Шрифт:
Интервал:
Закладка:
Затем шел брат её Сергей, слесарь-сборщик на заводе «Пролетарская свобода». Невысокий, чернявый и худенький, он, даже будучи взрослым мужиком, производил впечатление мальчишки. Правда, устойчивый запах перегара, постоянный спутник дяди Сережи, все же заставлял сомневаться в первом впечатлении. Несмотря на постоянную связь с крепкими напитками, как работяга, числился на хорошем счету. И в конце месяца не раз за ним приезжала директорская машина, после чего он пропадал сутками.
– План делают, – объясняла тетя Паня.
И вдруг дядя Сережа женился. Свадьба состоялась по-вологодски шумная, с драками, бегом по закоулкам с ножами, топорами и кольями. Пусть не пугают данные орудия в руках драчунов, до крови ни в тот раз, ни далее, насколько помнится, не доходило. И орудия те были скорее орудиями устрашения и подчеркивания собственной значимости. Действительно, что ты за мужик, если, дунув кружки три браги, не покажешь всю дурь свою, почитавшуюся вологодскими обывателями за удаль. К тому же и брага здесь готовилась особая, хотя об этом еще будет речь.
Дядя Сережа больше уже не запивал, как прежде. А вскоре осчастливил семью рождением первенца, здорового и неимоверно крикливого. Орал тот круглосуточно, с перерывами на еду и сон. И когда бабушка в очередной раз посетила нас, мать спросила её о внуке и здоровье его.
– А цо ему, ссёт да ссит…
Я поинтересовался у матери, что сказала бабушка?
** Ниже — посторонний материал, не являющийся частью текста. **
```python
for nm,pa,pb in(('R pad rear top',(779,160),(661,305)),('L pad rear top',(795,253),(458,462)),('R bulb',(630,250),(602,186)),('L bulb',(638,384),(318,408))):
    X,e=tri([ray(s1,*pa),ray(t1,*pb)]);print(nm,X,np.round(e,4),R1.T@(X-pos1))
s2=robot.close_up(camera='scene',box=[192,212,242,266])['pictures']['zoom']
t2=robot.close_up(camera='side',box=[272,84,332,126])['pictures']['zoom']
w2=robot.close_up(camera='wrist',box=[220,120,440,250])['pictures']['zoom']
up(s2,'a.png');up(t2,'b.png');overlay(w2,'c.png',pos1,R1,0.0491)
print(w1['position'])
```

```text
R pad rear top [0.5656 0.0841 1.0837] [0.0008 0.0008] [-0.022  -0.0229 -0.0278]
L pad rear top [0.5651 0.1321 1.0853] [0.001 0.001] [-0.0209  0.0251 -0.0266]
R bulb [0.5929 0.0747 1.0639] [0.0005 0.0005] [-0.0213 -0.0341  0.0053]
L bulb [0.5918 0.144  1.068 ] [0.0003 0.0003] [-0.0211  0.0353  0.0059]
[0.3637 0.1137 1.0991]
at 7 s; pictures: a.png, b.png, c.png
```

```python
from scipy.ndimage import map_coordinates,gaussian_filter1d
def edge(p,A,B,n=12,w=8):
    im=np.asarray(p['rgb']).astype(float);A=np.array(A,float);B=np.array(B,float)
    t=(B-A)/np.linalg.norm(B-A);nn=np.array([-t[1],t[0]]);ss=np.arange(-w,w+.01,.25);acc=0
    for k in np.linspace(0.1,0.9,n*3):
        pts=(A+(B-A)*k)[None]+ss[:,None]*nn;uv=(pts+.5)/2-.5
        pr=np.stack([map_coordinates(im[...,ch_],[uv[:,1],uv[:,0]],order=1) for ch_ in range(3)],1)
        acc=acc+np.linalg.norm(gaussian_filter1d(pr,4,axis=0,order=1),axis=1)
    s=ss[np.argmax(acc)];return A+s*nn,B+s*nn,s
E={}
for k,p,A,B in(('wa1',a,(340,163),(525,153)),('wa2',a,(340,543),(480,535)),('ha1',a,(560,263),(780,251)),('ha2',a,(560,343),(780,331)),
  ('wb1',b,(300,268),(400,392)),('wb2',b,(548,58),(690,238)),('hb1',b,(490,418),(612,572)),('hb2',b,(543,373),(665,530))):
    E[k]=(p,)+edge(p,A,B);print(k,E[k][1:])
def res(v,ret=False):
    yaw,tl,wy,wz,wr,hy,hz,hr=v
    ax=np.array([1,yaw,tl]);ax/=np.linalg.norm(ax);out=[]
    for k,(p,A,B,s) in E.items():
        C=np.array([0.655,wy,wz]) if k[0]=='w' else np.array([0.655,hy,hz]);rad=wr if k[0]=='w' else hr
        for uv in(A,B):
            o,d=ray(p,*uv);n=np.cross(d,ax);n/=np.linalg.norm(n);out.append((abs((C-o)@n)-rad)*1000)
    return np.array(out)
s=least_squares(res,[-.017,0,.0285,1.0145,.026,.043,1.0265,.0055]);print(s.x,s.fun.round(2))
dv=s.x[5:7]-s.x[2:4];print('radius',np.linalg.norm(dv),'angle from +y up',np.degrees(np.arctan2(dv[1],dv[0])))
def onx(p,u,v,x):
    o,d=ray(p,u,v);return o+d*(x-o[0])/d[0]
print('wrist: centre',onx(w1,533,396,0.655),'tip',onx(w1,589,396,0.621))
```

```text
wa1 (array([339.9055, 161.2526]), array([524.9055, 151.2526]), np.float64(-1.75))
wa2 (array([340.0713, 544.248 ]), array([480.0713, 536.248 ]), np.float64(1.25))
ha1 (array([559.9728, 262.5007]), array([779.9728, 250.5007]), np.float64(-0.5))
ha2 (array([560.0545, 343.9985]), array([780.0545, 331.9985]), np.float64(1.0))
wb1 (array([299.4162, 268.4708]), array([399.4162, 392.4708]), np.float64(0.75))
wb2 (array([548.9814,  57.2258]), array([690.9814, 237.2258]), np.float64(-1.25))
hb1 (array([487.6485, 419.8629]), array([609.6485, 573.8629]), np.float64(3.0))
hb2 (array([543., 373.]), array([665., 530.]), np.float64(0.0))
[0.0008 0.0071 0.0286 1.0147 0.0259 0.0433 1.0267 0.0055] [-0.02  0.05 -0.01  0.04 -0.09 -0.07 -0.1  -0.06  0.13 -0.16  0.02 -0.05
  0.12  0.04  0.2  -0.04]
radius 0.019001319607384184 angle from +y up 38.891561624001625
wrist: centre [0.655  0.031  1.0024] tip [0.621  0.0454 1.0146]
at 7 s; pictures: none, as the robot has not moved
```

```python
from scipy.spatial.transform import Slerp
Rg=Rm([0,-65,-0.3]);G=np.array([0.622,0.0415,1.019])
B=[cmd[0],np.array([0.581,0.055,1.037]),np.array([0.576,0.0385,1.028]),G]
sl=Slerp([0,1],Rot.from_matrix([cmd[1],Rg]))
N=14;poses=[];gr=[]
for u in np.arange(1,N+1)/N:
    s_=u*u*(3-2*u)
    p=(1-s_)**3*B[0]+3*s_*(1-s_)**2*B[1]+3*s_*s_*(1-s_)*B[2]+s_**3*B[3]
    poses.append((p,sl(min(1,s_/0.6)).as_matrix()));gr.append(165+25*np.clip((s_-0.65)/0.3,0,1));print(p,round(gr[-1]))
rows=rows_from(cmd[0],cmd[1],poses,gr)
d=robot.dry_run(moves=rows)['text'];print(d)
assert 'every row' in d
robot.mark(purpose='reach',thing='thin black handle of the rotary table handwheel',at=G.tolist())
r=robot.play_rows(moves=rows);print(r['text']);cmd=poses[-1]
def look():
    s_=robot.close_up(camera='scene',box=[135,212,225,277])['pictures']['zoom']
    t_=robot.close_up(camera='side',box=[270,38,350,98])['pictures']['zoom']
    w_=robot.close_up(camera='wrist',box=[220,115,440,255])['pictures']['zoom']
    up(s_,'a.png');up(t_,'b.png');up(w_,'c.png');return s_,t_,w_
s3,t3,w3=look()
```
– Ничего особенного, просто он сосет грудь матери да сикает в пеленку, и всё…
Потом вдруг к Овчинниковым приехала супружеская чета откуда-то издалека, то ли из Прибалтики, то ли из Прикарпатья. Супругу, высокую, худую и забитую, помню только внешне. Особенно постоянно грустный взгляд больших красивых серых глаз. Супруг по имени Николай высокий, не в пример остальным Овчинниковым, широкоплечий и статный, черноволосый, белозубый и веселый, если трезвый. Он уже отсидел приличный срок за то, что своему оппоненту по стакану выбил глаз. В Ярославле сразу устроился в ресторан «Бристоль» поваром, поскольку имел и квалификацию, и опыт. Судимость, видимо, в расчет не бралась. Позже именно он убьет моего закадычного дружка по Подосеновской улице Валерку Морева, ставшего соседом его в поселке Творогово.
Приехали те с деньгами и стали еще прикапливать, чтобы построить свой дом. Одновременно появились свои деньги у Пути, происхождения которых я долго не мог понять. То «трешка», то «пятерка»– деньги по тем временам для нас, пацанов, огромные. Мы ходили в кино, ездили в «город», то есть на трамвае выбирались в центр, покупали мороженое, пряники. И по-прежнему невдомек мне, простоте, что деньги краденые.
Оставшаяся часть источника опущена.